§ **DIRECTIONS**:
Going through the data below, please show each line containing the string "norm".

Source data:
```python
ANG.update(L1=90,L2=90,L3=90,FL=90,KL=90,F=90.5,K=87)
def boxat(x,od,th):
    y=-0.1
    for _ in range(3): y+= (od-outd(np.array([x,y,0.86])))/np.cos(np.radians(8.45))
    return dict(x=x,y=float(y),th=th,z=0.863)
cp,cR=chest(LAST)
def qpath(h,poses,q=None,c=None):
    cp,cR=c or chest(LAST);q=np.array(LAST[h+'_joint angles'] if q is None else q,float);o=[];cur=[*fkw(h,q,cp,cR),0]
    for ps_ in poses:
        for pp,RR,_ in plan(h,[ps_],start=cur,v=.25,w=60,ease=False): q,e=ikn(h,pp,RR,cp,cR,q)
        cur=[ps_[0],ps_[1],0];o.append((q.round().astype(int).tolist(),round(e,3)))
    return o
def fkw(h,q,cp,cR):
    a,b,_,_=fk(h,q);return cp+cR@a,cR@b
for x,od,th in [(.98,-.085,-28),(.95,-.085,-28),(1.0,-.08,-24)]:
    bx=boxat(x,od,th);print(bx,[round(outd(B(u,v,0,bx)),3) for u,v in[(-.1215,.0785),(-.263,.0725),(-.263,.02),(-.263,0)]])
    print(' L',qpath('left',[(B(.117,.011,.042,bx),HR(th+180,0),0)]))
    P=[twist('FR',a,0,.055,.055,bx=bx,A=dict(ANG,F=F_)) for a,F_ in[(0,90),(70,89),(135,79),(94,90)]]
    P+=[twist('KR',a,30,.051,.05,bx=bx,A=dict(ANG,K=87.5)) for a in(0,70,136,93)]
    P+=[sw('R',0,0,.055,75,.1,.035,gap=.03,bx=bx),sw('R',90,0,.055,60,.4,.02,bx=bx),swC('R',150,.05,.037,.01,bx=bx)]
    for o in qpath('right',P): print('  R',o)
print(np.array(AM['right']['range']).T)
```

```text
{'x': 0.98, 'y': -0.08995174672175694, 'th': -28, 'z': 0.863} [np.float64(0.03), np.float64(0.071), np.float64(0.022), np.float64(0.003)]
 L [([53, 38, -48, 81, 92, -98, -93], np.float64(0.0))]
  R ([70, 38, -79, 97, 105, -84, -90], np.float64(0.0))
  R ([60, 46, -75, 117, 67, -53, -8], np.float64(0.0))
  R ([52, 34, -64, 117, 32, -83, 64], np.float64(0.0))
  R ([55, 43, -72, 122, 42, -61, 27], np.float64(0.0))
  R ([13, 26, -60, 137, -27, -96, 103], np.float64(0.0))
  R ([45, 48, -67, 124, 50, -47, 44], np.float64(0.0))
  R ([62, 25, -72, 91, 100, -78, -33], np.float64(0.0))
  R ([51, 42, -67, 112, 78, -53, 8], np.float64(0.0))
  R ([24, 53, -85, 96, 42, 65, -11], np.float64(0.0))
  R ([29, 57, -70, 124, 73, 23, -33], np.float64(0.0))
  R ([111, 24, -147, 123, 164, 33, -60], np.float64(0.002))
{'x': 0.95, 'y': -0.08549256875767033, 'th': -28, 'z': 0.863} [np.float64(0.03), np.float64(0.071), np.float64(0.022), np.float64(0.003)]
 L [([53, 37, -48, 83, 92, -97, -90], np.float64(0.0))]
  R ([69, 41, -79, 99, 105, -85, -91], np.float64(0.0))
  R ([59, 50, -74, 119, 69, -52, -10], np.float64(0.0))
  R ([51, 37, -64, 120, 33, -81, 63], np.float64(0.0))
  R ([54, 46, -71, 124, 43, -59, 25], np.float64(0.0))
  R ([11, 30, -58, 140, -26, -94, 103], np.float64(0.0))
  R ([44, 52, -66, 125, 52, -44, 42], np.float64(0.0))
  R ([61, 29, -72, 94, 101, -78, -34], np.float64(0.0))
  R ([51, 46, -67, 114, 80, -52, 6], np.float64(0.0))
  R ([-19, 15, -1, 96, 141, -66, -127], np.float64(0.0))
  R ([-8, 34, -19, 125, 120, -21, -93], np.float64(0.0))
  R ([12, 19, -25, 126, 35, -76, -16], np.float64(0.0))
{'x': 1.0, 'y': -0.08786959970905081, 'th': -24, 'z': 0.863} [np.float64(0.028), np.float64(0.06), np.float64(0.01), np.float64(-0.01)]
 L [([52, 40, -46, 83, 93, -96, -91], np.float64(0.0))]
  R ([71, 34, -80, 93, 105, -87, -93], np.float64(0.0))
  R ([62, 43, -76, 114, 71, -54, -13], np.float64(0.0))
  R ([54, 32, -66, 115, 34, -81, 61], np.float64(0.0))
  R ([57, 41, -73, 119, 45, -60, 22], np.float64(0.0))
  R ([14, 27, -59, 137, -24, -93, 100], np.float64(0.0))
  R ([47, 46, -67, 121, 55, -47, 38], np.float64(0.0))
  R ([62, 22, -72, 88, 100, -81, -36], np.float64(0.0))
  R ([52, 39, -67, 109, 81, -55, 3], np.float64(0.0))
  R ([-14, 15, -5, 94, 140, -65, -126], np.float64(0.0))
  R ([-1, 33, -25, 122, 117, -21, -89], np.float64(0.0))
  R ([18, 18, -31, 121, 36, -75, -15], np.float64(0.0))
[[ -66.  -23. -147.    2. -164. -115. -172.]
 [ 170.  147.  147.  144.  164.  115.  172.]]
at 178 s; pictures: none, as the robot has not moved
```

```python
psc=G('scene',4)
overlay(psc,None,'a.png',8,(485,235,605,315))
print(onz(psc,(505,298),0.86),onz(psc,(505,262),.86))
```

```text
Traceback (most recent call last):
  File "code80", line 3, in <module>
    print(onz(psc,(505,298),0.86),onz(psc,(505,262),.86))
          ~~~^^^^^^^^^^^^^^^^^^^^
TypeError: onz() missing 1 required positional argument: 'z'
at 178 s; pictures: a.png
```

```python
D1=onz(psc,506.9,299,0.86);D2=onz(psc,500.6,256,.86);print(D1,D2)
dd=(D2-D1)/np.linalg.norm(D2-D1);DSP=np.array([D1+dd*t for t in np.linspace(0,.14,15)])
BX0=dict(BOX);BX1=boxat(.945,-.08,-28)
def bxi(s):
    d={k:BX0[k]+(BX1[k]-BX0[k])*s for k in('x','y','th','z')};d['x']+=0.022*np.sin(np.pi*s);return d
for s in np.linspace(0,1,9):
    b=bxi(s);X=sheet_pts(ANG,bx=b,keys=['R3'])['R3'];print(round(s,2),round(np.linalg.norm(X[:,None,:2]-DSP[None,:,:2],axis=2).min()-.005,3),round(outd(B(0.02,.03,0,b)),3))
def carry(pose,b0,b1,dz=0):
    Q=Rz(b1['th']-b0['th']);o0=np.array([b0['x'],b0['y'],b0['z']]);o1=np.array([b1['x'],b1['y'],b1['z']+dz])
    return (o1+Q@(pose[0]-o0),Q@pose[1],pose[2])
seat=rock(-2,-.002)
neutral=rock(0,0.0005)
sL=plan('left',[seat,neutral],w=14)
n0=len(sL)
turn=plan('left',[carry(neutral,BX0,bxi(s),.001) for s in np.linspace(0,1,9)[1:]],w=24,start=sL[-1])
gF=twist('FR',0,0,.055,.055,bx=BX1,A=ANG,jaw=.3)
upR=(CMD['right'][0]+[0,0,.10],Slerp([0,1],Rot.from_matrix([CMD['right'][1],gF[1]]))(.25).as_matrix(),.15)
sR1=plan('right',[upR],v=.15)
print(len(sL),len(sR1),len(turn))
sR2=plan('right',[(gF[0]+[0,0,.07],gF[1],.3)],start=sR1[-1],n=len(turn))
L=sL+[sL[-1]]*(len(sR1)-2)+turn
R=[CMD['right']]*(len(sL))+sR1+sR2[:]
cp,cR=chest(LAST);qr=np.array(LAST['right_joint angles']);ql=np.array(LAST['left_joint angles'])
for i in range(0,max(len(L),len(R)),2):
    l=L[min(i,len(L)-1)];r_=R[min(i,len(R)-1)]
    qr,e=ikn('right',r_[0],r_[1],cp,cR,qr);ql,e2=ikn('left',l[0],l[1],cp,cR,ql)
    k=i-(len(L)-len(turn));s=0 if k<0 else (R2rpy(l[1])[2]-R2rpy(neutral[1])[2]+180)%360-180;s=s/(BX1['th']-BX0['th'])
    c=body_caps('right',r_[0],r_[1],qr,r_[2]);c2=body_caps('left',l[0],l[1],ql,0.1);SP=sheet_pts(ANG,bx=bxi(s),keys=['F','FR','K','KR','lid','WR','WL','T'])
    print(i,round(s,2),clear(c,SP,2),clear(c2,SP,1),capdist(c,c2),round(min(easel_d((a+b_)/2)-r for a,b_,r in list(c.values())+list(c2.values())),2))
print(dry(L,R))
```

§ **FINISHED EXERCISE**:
dd=(D2-D1)/np.linalg.norm(D2-D1);DSP=np.array([D1+dd*t for t in np.linspace(0,.14,15)])
    b=bxi(s);X=sheet_pts(ANG,bx=b,keys=['R3'])['R3'];print(round(s,2),round(np.linalg.norm(X[:,None,:2]-DSP[None,:,:2],axis=2).min()-.005,3),round(outd(B(0.02,.03,0,b)),3))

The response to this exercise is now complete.